Mon, August 11, 2:00 to 3:00pm, West Tower, Hyatt Regency Chicago, Floor: Ballroom Level/Gold, Regency A

Abstract

This article explores the role of fertility brokers in facilitating morally contested exchange within surrogacy markets targeting gay Chinese intended parents (IPs). This group of IPs uniquely rejects the prevalent altruistic moral framework in existing markets and views surrogacy as a purely economic transaction. Why do gay Chinese IPs reject the altruistic framework, despite the necessity for moral justification? How does exchange in the surrogacy markets, both domestic and transnational, become possible when customers' cultural values contradict the public moral context in China and diverge from the prevailing moral understanding in existing global markets?
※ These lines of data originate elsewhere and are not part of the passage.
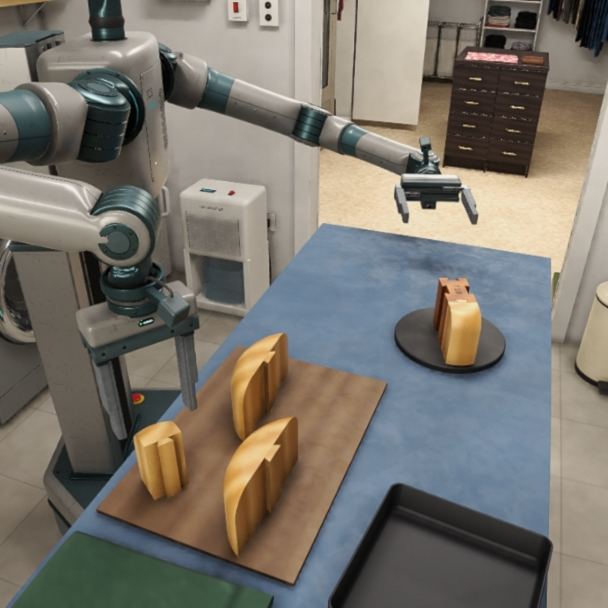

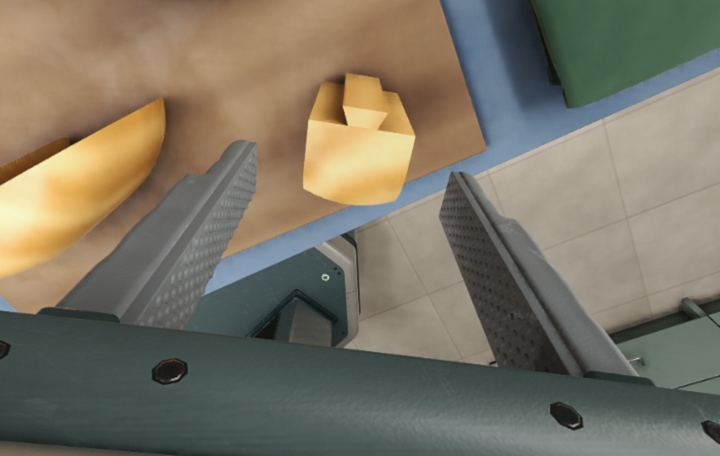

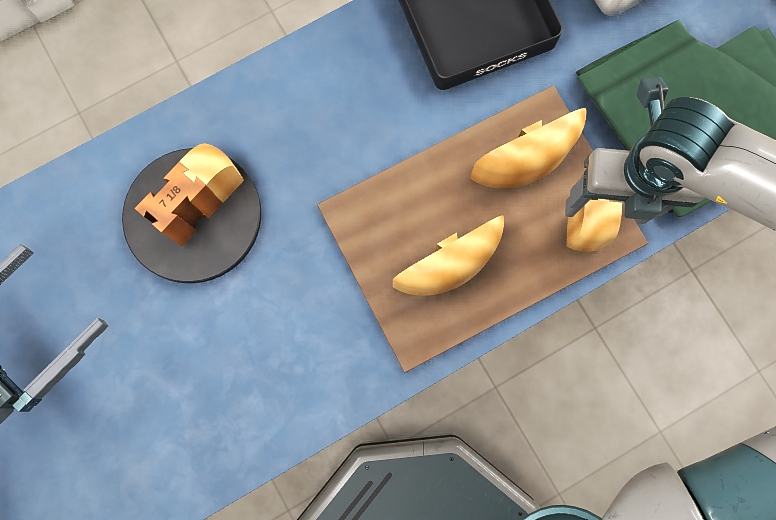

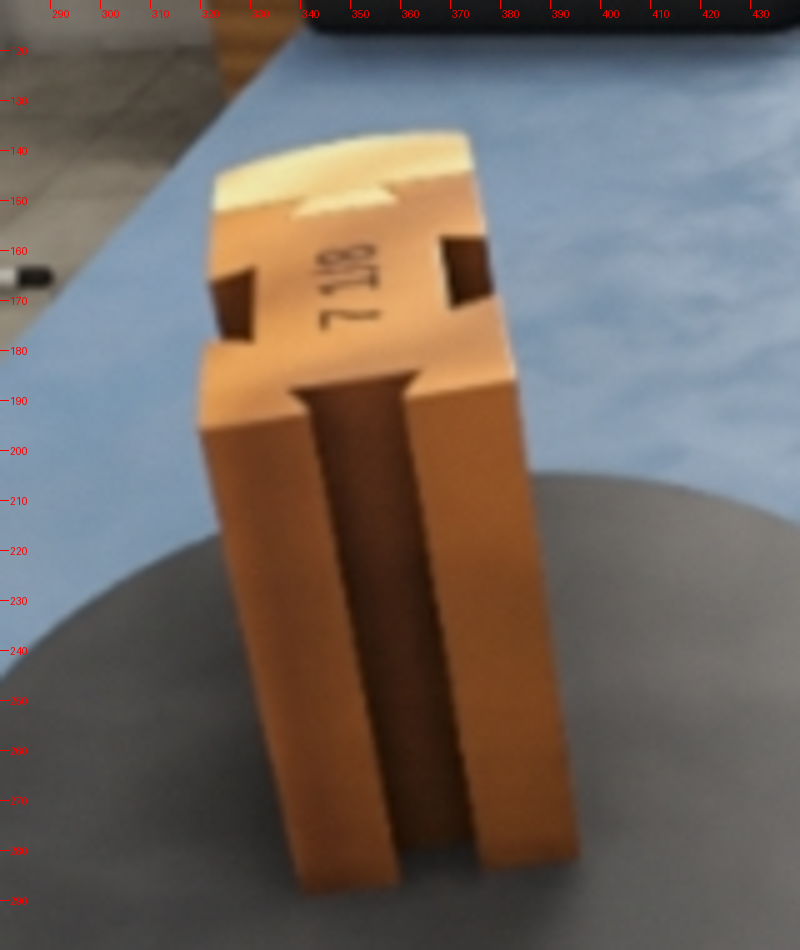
Drawing on a two-month ethnography in a transnational fertility broker agency in China, and eight interviews with fertility brokers and gay Chinese IPs, I identify fertility brokers as cultural agents in facilitating transactions. Facing gay Chinese IPs, brokers follow IPs' economically rationalized logic, mobilizing gendered discourse to construct moral meaning and implementing institutional settings to address IPs' concerns about surrogates' moral conduct. Facing surrogates, brokers facilitate or simulate interactions between IPs and surrogates aligned with the moral frameworks specific to each local market. This paper emphasizes brokerage in facilitating morally contested exchanges, despite the divergent and even conflicting moral perceptions between buyers and sellers in commodification. By comparing markets for gay Chinese IPs in the US, Eastern Europe, and China, this paper further demonstrates how cultural brokerage is embedded in the power asymmetries between IPs and surrogates, and the broader socioeconomic contexts of different regional markets.